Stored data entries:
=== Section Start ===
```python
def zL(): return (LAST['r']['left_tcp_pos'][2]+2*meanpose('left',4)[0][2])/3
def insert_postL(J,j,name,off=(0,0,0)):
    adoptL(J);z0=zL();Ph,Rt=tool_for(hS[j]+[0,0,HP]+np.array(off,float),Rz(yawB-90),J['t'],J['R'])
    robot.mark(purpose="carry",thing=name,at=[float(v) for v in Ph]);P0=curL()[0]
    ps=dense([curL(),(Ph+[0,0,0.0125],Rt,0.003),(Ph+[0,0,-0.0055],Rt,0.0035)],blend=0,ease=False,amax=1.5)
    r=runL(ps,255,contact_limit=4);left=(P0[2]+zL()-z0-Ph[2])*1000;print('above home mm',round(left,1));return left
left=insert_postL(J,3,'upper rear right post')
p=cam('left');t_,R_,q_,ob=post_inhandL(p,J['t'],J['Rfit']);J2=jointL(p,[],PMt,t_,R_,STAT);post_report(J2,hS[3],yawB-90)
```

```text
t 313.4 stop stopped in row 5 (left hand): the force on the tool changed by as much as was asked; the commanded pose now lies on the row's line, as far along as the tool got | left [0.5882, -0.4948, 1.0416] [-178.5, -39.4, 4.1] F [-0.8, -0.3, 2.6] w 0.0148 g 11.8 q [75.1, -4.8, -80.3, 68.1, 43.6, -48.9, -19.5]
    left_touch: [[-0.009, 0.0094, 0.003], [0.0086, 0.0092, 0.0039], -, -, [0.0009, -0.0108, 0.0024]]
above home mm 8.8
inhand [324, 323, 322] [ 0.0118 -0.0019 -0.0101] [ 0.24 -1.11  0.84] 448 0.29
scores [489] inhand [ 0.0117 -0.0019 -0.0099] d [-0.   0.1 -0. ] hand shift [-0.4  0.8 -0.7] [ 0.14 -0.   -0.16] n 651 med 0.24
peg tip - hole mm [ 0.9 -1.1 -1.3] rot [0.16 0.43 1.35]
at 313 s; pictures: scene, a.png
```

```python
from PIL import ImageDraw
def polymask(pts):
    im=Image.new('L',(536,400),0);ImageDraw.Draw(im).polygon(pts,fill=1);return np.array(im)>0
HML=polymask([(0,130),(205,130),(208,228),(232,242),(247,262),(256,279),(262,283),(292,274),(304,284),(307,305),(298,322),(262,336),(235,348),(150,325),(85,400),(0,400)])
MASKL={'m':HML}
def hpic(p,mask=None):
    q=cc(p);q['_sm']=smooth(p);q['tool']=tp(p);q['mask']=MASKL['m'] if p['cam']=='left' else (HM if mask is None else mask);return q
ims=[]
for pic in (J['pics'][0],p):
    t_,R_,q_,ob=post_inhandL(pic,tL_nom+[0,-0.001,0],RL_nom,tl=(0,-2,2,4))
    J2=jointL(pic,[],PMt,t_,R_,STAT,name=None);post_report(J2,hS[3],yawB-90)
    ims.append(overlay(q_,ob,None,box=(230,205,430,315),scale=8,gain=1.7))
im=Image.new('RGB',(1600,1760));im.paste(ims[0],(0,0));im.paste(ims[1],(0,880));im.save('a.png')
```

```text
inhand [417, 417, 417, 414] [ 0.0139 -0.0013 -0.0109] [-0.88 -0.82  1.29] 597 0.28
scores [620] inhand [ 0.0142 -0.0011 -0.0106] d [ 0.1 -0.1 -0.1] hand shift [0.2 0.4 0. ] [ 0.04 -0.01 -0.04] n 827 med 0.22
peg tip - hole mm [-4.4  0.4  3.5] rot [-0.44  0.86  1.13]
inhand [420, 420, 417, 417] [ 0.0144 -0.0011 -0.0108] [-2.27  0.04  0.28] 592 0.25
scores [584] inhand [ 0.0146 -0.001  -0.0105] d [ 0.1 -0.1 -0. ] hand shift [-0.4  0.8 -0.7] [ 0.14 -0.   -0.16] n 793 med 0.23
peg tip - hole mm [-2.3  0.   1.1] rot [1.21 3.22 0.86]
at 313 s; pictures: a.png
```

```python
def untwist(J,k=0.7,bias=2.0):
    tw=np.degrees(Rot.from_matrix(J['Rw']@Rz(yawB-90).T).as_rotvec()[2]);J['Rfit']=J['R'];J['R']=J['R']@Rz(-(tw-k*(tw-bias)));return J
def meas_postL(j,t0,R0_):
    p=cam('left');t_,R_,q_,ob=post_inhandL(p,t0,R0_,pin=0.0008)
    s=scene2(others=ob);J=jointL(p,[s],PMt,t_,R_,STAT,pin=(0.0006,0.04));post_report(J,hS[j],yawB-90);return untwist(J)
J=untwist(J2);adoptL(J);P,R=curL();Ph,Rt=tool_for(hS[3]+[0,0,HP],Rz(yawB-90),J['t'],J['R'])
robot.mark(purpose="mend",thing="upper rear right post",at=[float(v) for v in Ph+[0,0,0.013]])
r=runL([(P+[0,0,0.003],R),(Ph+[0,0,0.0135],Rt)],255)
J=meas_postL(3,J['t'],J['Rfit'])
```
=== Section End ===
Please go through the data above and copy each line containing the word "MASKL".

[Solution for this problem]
MASKL={'m':HML}
    q=cc(p);q['_sm']=smooth(p);q['tool']=tp(p);q['mask']=MASKL['m'] if p['cam']=='left' else (HM if mask is None else mask);return q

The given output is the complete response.